In a context of deep fakes and misinformation, one of the many challenges that journalists face when uncovering and reporting international atrocity crimes is capturing photographic proof in a way that both the public and courts of law will trust their authenticity. Another is how to deliver any potential evidence to accountability mechanisms. These challenges are particularly burdensome for citizen and independent journalists who do not have the resources or access that major news outlets often do .

eyeWitness supports many journalists around the world to report international atrocity crimes in both the media and to accountability mechanisms.

Easily verifiable photos and videos

Photos captured with standard phone camera apps and specialist SLR cameras are difficult to verify, particularly for courts of law. As a result, many images of atrocities either cannot be used as evidence or are dependent on the photographer testifying in court.

This is why many citizen and independent journalists around the world utilise the eyeWitness to Atrocities camera app for Android phones. Free to download from GooglePlay, all images captured with the app are embedded with the location, date, and time they were captured, and can be easily verified for both advocacy and journalistic reporting.

Journalists who prefer SLR cameras can use the app to corroborate their professional shots. By capturing a photo with their SLR and then taking the same image with the eyeWitness to Atrocities app, the location, date, and time information captured by the app can corroborate when and where the SLR photo was taken.

Important app security features

Capturing photos and videos of atrocities is an inherently risky and life-threatening pursuit. Between 2006 and 2020, more than 1,200 journalsitsreportedly were killed globally. Many more are subject to threats. While no technology can eliminate those risks, the eyeWitness to Atrocities app has numerous security features that are vital to journalists reporting in high-risk contexts including a hidden password-protected gallery, app icon disguise, encryption, and emergency uninstall.

Report stories and aid justice

One of the questions many citizen and independent journalists have is how to deliver evidence to accountability mechanisms.

eyeWitness is a three-step verification and accountability process. First, documenters capture photos and videos with the app. Second, they upload the footage to the secure eyeWitness server where they cannot be tampered with. Third, eyeWitness analyses, catalogues, tags, and indexes the footage ready for investigators, and then seeks avenues for accountability. It should be noted that users can include an email address so that eyeWitness can contact them directly about using their footage for justice. However, this is strictly voluntary as many users in high-risk areas prefer to use eyeWitness anonymously.

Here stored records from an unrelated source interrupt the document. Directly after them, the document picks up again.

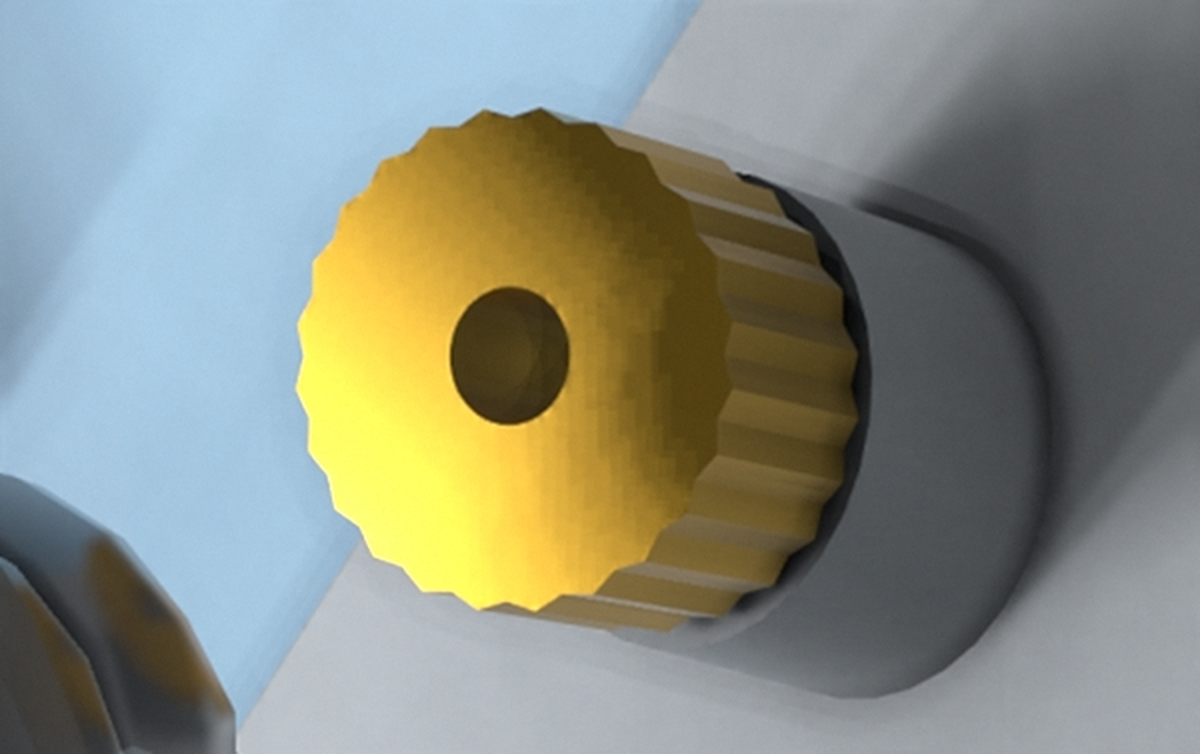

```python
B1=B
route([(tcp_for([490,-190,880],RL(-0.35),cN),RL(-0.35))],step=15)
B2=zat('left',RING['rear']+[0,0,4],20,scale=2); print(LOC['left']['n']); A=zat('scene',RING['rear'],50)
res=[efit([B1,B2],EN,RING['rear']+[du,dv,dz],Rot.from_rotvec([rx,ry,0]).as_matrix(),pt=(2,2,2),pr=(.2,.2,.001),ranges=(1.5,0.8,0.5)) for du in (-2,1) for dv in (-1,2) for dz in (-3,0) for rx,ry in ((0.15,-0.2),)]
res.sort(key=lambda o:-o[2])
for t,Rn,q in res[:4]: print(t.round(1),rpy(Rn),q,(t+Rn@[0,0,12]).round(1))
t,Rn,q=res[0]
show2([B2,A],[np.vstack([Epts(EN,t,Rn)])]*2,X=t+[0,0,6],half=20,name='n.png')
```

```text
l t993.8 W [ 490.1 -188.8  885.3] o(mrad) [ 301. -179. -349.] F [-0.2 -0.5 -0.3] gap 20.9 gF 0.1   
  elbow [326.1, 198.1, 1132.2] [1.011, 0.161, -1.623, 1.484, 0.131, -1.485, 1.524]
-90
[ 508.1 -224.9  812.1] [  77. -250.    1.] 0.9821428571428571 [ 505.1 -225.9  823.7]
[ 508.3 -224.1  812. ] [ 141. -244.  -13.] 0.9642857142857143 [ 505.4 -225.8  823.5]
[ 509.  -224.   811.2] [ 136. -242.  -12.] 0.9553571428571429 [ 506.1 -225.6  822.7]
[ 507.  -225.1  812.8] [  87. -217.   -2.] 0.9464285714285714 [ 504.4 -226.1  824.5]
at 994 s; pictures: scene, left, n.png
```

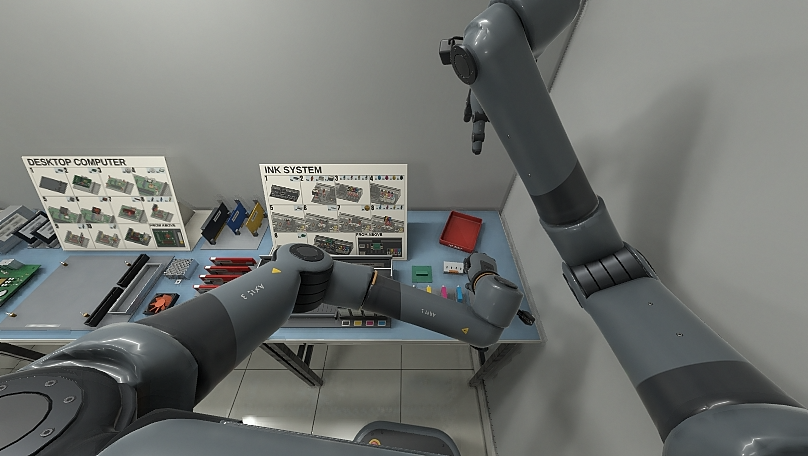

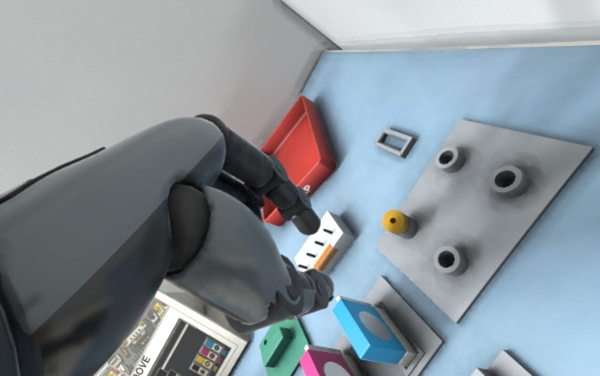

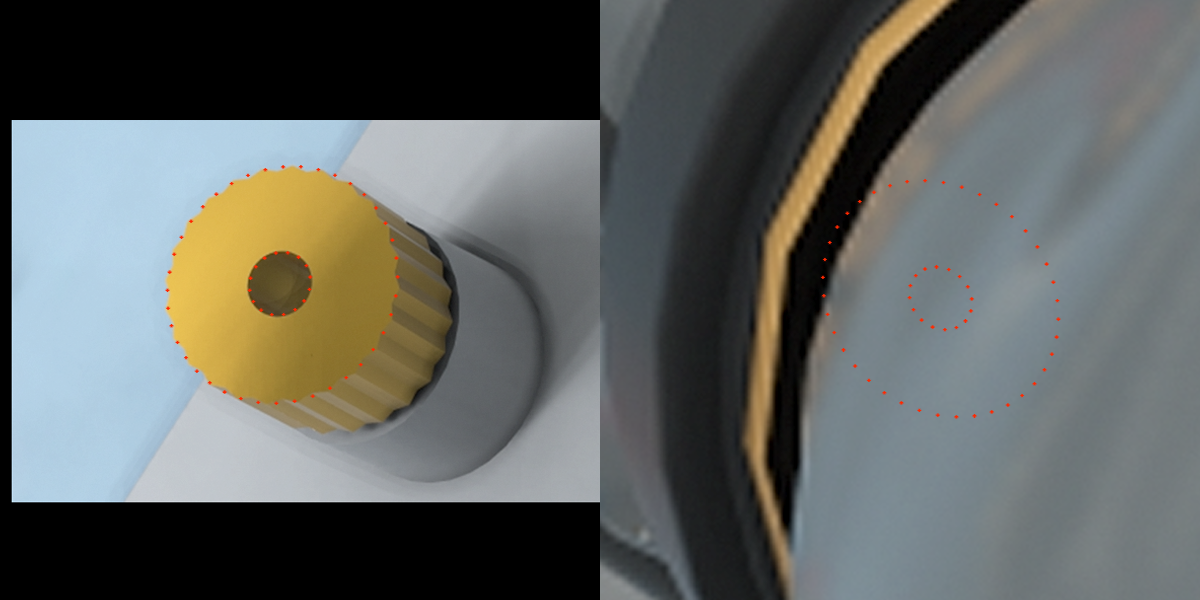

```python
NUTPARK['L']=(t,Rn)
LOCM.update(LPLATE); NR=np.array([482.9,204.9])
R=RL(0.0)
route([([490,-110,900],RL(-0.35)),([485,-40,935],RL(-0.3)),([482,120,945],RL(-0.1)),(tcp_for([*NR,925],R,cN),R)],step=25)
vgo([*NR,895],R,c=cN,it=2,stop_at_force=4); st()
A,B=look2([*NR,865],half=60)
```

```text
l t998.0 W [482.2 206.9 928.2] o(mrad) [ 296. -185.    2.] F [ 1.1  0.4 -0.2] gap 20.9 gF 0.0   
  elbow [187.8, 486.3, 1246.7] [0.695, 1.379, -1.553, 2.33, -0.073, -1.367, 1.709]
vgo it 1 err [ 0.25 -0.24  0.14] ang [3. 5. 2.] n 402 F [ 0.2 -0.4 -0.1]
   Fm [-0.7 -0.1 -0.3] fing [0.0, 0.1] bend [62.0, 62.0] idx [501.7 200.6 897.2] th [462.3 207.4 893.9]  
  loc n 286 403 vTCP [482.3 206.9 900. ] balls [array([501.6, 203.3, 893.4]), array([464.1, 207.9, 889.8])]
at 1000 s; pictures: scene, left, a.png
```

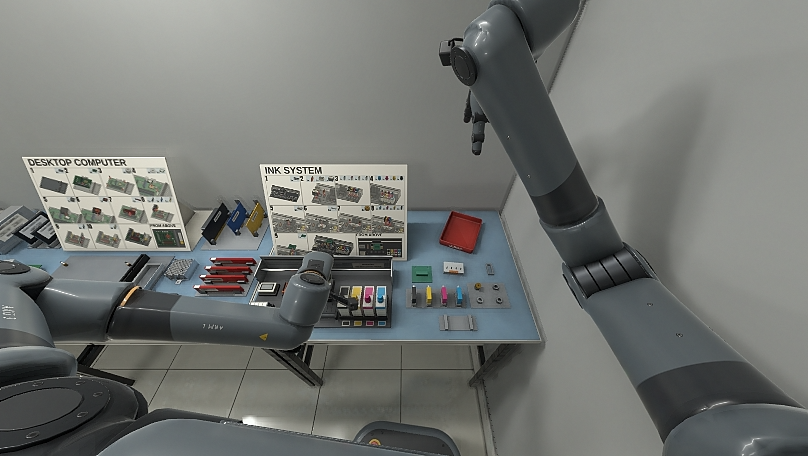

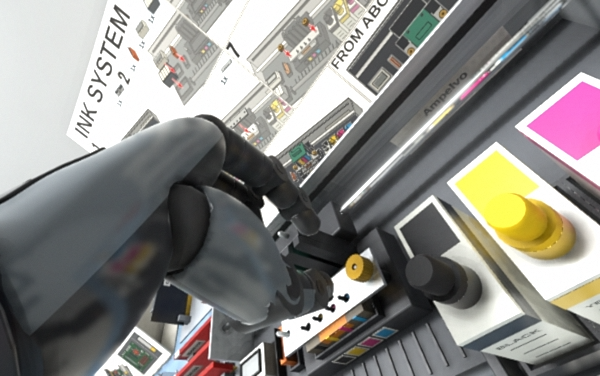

As a result of eyeWitness’ three-step process, footage captured with the app has contributed to major accountability milestones, including the conviction of two warlords in Democratic Republic of the Congo.

Confidential partnerships

Although many use the eyeWitness to Atrocities app independently, many prefer to work in partnership with eyeWitness to access additional legal expertise and documentation training. Importantly for journalists, partnership agreements can also include an embargo on footage. This will ensure that eyeWitness will not submit the footage to accountability mechanisms until a certain date set by the partner.

Numerous independent and citizen journalists partner with eyeWitness so they can simultaneously break major stories and contribute to international justice. For example, Nigerian journalist Hassan John reports violent attacks on villages across the Middle Belt region of Nigeria. In addition to using his footage for his advocacy and journalistic work, Hassan has collaborated with both eyeWitness and other eyeWitness partners in Nigeria to submit an urgent appeal to the United Nations.

Photojournalist, Anastasia Taylor-Lind, helped collect vital evidence of attacks on civilian housing in Ukraine with the eyeWitness to Atrocities app whilst reporting the stories of civilian life in wartime. Anastasia’s professional photos from the mission appeared in TIME magazine in 2018, and her eyeWitness footage was later used as evidence in a submission to the United Nations in 2020.